I made some suggestions.
Also, I cant test video docker
docker run -it -p 8764:8764 uscdatascience/inception-rest-tika Can't import video libraries, No video functionality is available Traceback (most recent call last): File "/usr/bin/inceptionapi.py", line 265, in <module> app = Classifier(__name__) File "/usr/bin/inceptionapi.py", line 221, in __init__ self.names = imagenet.create_readable_names_for_imagenet_labels() File "/models-c15fada28113eca32dc98d6e3bec4755d0d5b4c2/slim/datasets/imagenet.py", line 93, in create_readable_names_for_imagenet_labels assert num_synsets_in_ilsvrc == 1000 AssertionError
docker rmi -f for previous images but stil something is wrong.

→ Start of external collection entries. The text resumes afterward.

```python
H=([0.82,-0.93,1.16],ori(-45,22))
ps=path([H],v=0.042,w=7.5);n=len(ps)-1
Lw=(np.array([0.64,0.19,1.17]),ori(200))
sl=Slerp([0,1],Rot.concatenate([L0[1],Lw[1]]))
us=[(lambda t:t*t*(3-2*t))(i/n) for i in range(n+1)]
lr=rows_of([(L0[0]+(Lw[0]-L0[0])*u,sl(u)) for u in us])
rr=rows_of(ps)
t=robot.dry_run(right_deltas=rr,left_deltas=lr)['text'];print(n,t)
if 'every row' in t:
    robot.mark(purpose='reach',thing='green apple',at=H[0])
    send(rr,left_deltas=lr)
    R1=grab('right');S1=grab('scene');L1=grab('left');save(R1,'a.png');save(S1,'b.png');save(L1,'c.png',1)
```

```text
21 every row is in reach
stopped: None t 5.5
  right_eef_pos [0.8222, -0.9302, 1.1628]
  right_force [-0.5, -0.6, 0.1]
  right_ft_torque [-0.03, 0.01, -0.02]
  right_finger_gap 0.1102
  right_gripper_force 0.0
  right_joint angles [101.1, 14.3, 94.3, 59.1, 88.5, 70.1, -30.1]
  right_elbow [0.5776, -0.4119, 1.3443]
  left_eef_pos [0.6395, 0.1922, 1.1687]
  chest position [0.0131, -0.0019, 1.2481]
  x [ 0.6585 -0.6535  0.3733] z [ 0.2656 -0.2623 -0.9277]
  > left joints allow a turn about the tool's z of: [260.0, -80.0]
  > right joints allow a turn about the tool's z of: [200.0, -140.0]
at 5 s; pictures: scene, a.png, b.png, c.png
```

I cant test image as well as video docker.
I will wait for others to test and confirm if the issue is with my docker setup or with the images
I was getting the same error. Nothing is wrong with your docker setup. The problem was with the download url of imagenet_lsvrc_2015_synsets.txt & imagenet_metadata.txt. Apparently tf maintainers have moved these meta files and models to another repo https://github.com/tensorflow/serving.
@thammegowda @chrismattmann @smadha This is complete now. I have updated tensorflow version and models to the latest(tf 1.4.0). Currently object rec REST parsers are not functioning due to the URL change of imagenet_lsvrc_2015_synsets.txt & imagenet_metadata.txt. By this PR, those issues can also be resolved. Therefore it would be nice if we can merge this before 1.17. Testing instructions are included in the initial comment.